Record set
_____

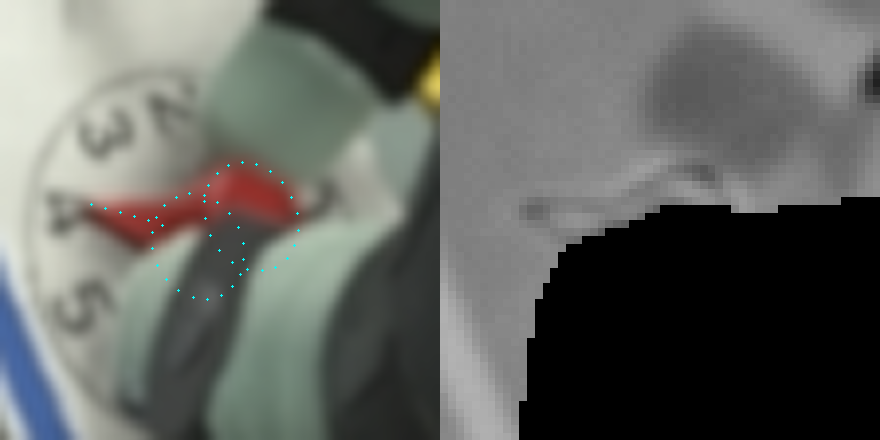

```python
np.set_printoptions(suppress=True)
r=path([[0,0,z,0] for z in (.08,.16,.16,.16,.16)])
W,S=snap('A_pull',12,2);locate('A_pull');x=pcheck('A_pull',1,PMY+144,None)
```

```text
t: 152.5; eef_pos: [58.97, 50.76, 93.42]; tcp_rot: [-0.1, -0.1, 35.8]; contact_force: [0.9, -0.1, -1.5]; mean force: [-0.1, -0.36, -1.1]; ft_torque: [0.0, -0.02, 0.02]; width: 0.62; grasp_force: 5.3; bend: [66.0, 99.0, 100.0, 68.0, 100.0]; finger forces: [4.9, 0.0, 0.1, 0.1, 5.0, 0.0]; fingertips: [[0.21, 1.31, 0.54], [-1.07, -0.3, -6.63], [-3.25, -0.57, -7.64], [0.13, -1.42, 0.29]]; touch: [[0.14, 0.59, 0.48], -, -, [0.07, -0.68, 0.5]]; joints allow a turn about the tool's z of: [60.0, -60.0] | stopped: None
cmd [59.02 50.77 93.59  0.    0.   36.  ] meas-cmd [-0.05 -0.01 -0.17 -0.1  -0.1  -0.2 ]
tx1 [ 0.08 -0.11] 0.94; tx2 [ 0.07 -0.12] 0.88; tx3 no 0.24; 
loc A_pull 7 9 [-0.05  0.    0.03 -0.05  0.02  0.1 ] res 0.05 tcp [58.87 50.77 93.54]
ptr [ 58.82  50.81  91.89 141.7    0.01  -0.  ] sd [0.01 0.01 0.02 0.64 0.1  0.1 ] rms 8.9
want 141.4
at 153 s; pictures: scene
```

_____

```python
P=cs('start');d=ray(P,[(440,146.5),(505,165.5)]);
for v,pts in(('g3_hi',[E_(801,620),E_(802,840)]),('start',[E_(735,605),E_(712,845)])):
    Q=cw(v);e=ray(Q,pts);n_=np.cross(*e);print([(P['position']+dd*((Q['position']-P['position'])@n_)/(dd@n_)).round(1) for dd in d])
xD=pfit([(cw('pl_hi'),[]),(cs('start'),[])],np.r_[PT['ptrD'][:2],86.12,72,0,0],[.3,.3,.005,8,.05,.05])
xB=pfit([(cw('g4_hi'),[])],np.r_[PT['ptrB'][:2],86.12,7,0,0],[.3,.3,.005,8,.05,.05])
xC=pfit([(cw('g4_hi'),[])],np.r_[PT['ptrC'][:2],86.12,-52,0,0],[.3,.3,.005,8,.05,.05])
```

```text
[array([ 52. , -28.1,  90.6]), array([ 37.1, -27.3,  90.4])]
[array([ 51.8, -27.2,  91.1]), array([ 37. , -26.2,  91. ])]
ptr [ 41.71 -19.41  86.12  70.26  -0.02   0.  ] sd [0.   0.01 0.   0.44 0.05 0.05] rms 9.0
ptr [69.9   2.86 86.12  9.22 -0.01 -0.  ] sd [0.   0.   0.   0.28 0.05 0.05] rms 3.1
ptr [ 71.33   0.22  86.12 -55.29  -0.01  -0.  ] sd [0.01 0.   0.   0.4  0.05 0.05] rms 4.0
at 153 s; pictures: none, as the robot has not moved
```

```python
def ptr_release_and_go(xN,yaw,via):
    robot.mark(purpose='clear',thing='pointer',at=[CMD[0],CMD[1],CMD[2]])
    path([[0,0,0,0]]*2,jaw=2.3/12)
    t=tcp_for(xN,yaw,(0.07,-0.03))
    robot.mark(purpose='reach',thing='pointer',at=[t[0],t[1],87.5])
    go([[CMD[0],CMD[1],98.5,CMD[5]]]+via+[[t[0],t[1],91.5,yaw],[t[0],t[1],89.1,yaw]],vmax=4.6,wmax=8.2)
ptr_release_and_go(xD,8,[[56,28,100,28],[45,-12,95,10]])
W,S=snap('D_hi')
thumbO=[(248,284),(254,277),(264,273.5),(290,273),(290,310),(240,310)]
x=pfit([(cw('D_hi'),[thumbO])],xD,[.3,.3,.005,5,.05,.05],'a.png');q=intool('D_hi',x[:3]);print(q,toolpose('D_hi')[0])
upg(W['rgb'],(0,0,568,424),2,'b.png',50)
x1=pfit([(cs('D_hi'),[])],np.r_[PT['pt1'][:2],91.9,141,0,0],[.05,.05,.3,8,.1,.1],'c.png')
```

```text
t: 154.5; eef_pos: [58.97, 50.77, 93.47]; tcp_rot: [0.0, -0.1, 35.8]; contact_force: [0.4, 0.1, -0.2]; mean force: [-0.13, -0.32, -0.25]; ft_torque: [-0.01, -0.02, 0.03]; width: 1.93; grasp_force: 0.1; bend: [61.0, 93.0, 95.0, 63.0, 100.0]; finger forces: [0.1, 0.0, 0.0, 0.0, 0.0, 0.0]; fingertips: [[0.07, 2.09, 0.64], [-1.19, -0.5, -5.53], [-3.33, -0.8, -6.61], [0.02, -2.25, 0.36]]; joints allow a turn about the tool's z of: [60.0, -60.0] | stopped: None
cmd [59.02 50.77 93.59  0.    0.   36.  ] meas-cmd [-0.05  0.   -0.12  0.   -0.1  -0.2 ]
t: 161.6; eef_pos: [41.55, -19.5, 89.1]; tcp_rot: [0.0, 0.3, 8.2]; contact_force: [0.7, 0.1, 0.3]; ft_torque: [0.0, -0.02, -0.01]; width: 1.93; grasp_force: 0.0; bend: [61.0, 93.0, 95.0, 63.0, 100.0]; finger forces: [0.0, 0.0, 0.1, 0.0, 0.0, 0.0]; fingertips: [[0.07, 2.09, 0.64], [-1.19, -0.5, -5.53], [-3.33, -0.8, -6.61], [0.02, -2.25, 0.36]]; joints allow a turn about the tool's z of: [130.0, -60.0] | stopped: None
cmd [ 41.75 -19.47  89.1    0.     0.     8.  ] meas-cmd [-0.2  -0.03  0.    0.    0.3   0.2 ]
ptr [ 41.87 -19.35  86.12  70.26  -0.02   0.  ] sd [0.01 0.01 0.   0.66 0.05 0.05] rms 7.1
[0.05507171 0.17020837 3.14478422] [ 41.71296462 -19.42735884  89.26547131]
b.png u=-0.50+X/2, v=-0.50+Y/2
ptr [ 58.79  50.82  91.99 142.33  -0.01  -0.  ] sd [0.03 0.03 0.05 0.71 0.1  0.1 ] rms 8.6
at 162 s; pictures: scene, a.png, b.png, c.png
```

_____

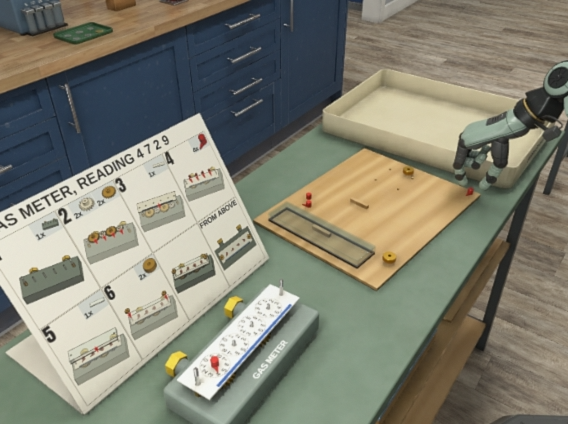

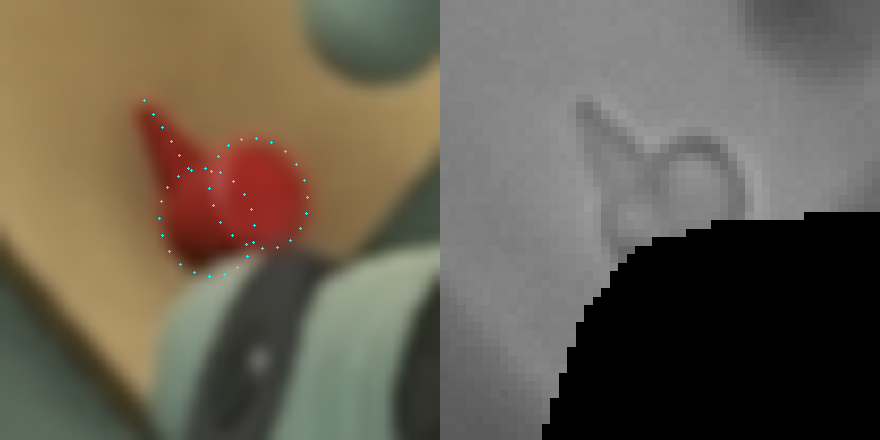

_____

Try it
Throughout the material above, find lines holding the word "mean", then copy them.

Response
t: 152.5; eef_pos: [58.97, 50.76, 93.42]; tcp_rot: [-0.1, -0.1, 35.8]; contact_force: [0.9, -0.1, -1.5]; mean force: [-0.1, -0.36, -1.1]; ft_torque: [0.0, -0.02, 0.02]; width: 0.62; grasp_force: 5.3; bend: [66.0, 99.0, 100.0, 68.0, 100.0]; finger forces: [4.9, 0.0, 0.1, 0.1, 5.0, 0.0]; fingertips: [[0.21, 1.31, 0.54], [-1.07, -0.3, -6.63], [-3.25, -0.57, -7.64], [0.13, -1.42, 0.29]]; touch: [[0.14, 0.59, 0.48], -, -, [0.07, -0.68, 0.5]]; joints allow a turn about the tool's z of: [60.0, -60.0] | stopped: None
t: 154.5; eef_pos: [58.97, 50.77, 93.47]; tcp_rot: [0.0, -0.1, 35.8]; contact_force: [0.4, 0.1, -0.2]; mean force: [-0.13, -0.32, -0.25]; ft_torque: [-0.01, -0.02, 0.03]; width: 1.93; grasp_force: 0.1; bend: [61.0, 93.0, 95.0, 63.0, 100.0]; finger forces: [0.1, 0.0, 0.0, 0.0, 0.0, 0.0]; fingertips: [[0.07, 2.09, 0.64], [-1.19, -0.5, -5.53], [-3.33, -0.8, -6.61], [0.02, -2.25, 0.36]]; joints allow a turn about the tool's z of: [60.0, -60.0] | stopped: None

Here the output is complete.